Bermuda is at a crossroads when it comes to protecting our environment for our future generations. Overseas trips by government ministers where they promote Bermuda’s “environmental leadership” contrast sharply with our present reality, where environmental protection policies are often sidelined for short-term economic gains.

The Government’s stance on the environment seems to be that it is more of a nuisance to be managed, rather than a precious resource to be stewarded. This short-sighted perspective is resulting in an increasing threat, especially to our most important natural resources. Previous governments were not better, but that is a poor excuse for failing now. The world has changed and Bermuda and Bermudians want our government to provide the needed environmental leadership.

For six years, we have been talking about restricting single-use plastics, yet still Bermuda does not have legislation to make this happen! This is particularly shameful given that many countries around the world, including islands in the Caribbean, introduced such legislation years ago. The Beyond Plastic Bermuda campaign has been working in the community for almost three years to support the Government’s promised ban, covering all related expenses for the campaign thanks to generous donations by local community champions, but there is no sign of actual government support.

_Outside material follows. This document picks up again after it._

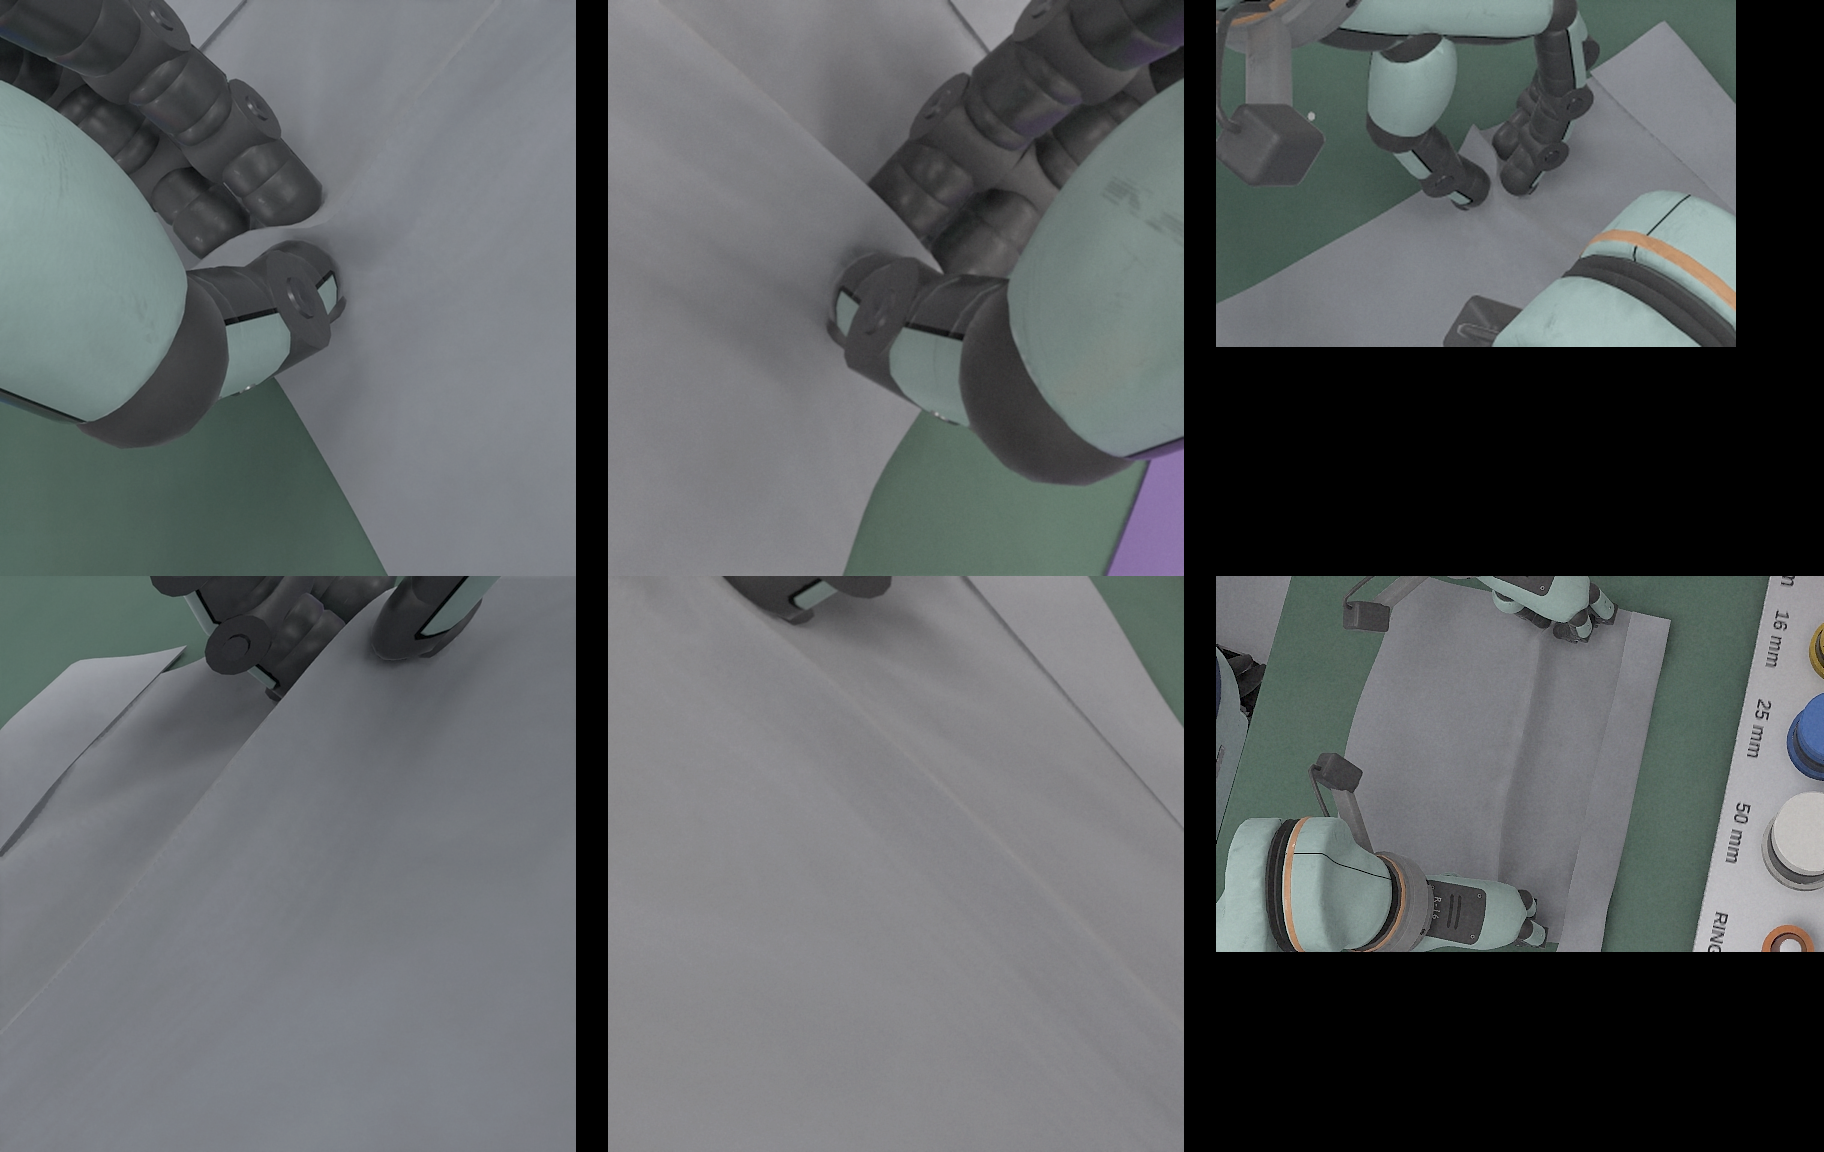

There isn’t even mandatory recycling in Bermuda for aluminium and tin. There is little or no recycling in government offices and no recycling in our national parks. We lag behind most of the developed world that introduced effective recycling decades ago. At a minimum, we want our government to lead by example.

In July 2021, only two months after we were shown the design plans for a special development order application for the Fairmont Southampton, a change to the legislation surrounding the process for approving SDOs was proposed by the Minister of Home Affairs, Walter Roban, giving him the right to single-handedly approve any SDO without having it debated in the House of Assembly.

Of note, it was in 2011 when the same minister argued the importance for having an SDO debated in the House; the complete opposite position! Interestingly, and coincidentally, this was the same time as the Tucker’s Point SDO — another example of the “guardrails”, originally put in place to protect our environment, being systematically removed. The minister went on to approve that SDO, against the recommendations of the local experts in the planning department and on the Development Applications Board.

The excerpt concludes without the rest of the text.